Theocratic Criminal Law in Iran

The word “theocratic” gets tossed around a lot these days. Usually, it is used to designate what the speaker believes to be a too-close relationship between religion and the state that results in a law or policy the speaker doesn’t like. But genuine theocracies, where clerics serve as the ultimate political authority, are pretty scare. One such theocracy is Iran. A new book from Oxford University Press, On Theocratic Criminal Law: The Rule of Religion and Punishment in Iran, discusses the situation. The author is Bahman Khodadadi (Harvard). Here’s the description from the Harvard website:

On Theocratic Criminal Law explores the roots and structures of the criminal law system of the world’s most prominent constitutional theocracy, the Islamic Republic of Iran. 

While discussing the processes of forced de-westernization and de-modernization which occurred in the wake of the Islamic Revolution, this work examines how the Islamic conception of civil order and polity has been established within the legal and theological framework of the Iranian Constitution.

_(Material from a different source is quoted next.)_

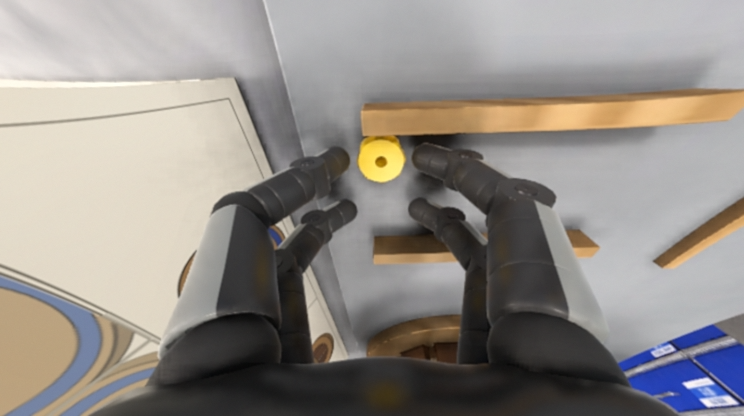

The book engages in a process of ‘rational reconstruction’ of Iranian theocratic criminal law and offers a critical analysis of the way criminal law functions as the centrepiece of this mode of political domination. It illuminates how this revelation-based, punitive ideology functions, how the current Islamic Penal Code (IPC) mirrors prevailing Shiite jurisprudence, and ultimately, from what sort of fundamental defects theocratic criminal law in Iran is suffering. 

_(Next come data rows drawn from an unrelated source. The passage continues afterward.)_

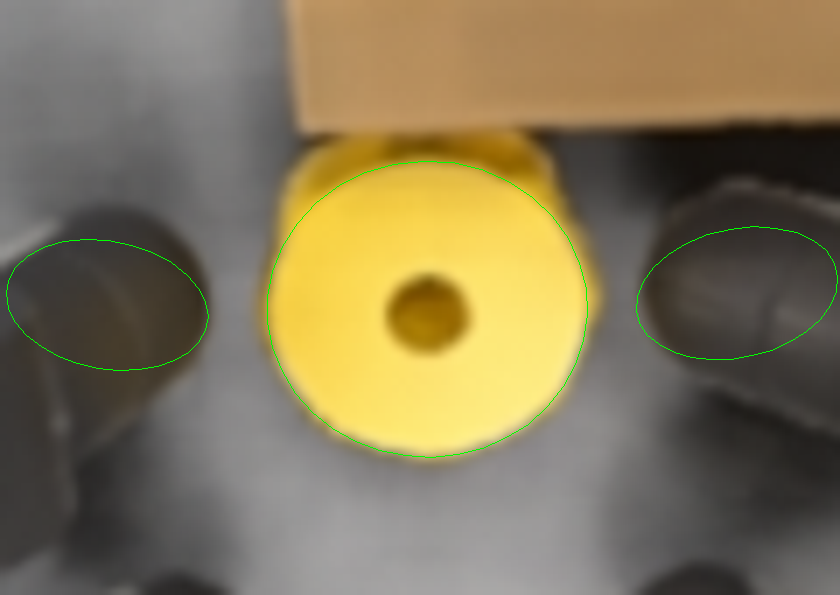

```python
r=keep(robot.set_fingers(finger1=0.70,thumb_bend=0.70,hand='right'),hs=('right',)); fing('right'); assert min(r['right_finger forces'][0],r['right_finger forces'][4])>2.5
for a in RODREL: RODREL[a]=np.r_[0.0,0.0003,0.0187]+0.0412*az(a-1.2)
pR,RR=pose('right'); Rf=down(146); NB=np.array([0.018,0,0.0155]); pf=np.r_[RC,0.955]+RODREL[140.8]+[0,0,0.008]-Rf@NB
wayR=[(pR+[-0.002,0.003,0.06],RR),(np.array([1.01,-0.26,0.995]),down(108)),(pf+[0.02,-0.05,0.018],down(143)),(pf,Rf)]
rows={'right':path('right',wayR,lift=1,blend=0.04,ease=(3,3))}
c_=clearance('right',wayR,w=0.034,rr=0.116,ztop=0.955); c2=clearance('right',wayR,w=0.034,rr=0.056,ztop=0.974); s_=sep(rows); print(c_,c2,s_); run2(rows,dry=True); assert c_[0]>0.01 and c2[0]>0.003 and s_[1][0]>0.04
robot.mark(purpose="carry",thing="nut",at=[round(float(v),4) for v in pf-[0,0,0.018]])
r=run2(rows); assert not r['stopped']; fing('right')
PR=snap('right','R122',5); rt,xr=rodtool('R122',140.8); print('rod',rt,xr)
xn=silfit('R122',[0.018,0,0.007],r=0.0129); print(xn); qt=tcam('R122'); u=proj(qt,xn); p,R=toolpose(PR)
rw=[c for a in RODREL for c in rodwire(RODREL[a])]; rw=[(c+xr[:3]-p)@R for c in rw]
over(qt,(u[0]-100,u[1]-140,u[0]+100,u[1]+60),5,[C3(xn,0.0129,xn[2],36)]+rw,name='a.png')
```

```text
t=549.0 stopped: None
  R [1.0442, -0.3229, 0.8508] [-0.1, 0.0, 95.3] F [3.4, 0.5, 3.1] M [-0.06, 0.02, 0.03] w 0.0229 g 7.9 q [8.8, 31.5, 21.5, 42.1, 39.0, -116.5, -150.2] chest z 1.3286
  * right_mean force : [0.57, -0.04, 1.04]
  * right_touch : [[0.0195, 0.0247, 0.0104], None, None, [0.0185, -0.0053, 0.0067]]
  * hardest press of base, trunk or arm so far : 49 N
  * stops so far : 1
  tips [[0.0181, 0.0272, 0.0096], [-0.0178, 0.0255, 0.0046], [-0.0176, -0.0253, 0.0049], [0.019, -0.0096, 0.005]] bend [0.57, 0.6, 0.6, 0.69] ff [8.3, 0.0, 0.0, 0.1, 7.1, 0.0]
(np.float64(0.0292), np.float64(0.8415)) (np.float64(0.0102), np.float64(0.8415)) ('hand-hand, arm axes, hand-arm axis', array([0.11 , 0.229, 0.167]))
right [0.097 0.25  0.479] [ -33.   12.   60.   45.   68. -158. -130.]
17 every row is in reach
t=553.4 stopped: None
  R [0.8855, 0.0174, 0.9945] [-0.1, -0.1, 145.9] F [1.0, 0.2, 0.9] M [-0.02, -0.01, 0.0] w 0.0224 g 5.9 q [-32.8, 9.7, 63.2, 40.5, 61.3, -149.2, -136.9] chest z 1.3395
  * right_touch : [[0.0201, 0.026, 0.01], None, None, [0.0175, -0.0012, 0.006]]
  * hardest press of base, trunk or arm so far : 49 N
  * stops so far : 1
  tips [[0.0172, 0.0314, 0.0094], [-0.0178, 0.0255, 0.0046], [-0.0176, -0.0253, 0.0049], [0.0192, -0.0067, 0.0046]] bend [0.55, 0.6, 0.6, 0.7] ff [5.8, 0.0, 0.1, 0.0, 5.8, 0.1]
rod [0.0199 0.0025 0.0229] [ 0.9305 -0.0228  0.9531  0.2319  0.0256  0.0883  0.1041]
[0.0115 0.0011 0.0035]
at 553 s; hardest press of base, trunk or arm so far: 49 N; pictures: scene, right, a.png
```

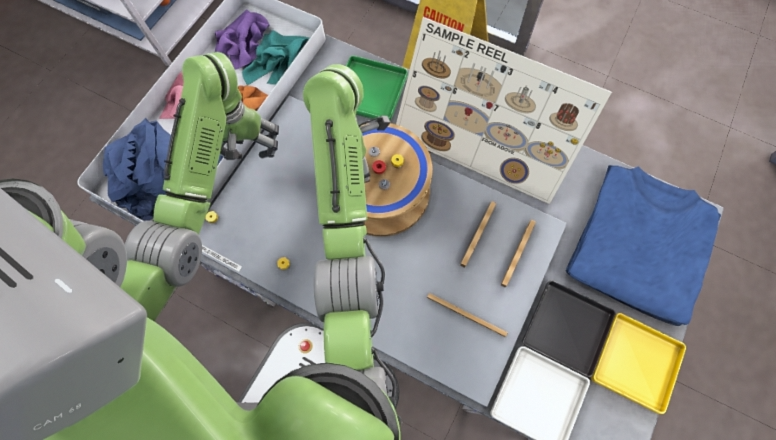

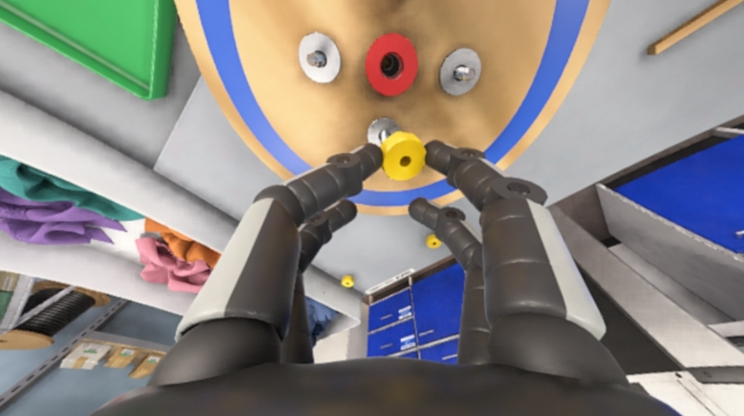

This work provides a critical assessment of the criminalization and sentencing theories that have stemmed from the shariatization (Islamization) of all law in the wake of the Islamic Revolution of 1979. By embarking upon a typology of punishment in Shiite Islamic jurisprudence and the Iranian Islamic Penal Code the book then provides a systematic critical analysis of the three types of punishment stipulated in the Iranian Penal Code, namely ta’zirhadd, and qisas. It also explores the jurisprudential principles and dynamic power of Shiite Islam not only as a driving force behind political and social change but as a force that has been capable of forging a whole theocratic legal system.